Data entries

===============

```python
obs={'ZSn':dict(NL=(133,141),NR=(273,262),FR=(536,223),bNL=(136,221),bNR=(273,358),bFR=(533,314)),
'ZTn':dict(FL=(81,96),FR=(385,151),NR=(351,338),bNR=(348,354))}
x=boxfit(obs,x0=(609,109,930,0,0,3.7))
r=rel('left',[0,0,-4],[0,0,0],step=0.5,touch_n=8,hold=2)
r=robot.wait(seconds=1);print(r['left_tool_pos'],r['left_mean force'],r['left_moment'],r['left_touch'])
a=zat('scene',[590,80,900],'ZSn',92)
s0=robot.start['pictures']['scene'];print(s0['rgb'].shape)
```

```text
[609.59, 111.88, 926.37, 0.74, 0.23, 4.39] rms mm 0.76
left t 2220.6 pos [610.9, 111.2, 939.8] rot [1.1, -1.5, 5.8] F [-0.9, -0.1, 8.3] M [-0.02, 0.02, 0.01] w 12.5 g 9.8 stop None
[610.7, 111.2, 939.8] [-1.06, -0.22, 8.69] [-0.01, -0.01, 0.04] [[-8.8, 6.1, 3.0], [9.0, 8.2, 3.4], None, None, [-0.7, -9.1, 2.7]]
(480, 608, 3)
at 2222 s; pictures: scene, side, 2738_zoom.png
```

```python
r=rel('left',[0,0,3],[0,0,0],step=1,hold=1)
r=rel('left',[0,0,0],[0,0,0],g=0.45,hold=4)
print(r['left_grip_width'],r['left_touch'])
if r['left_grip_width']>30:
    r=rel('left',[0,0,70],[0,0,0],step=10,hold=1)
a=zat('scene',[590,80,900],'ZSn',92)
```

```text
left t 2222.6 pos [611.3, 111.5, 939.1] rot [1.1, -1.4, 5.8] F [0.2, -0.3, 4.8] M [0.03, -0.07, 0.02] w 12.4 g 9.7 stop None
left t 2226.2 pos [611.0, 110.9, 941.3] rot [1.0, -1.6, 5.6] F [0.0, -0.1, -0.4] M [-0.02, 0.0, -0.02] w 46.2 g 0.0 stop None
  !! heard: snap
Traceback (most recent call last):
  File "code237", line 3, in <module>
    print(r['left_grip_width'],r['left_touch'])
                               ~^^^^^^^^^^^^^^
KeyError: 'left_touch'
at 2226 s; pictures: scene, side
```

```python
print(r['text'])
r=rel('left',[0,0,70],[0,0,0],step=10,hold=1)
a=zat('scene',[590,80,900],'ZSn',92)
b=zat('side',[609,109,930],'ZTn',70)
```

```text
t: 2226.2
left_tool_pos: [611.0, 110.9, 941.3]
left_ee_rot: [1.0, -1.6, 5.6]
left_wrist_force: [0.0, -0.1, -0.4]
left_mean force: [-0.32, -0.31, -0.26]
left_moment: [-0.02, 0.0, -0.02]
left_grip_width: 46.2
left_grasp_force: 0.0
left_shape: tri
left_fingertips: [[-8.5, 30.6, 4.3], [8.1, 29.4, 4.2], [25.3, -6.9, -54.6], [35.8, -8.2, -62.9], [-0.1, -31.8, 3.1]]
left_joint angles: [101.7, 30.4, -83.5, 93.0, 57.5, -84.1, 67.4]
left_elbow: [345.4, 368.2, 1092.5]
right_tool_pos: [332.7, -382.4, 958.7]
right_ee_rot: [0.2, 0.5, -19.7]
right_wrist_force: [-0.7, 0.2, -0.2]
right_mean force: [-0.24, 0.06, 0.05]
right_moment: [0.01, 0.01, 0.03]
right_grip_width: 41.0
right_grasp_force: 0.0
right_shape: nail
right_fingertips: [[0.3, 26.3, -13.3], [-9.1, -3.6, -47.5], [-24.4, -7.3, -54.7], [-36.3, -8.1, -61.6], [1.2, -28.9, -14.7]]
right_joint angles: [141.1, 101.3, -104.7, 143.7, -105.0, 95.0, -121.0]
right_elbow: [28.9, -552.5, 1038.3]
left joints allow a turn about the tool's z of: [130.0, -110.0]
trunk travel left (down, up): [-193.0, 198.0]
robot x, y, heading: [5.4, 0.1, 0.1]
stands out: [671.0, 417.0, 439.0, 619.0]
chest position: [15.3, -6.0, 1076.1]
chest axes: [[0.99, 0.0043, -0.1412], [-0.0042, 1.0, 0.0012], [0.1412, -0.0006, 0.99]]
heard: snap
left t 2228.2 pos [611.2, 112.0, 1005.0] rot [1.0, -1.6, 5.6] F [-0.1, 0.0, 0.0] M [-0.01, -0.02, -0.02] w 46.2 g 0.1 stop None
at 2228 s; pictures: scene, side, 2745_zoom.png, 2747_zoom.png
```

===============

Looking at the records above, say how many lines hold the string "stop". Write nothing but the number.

4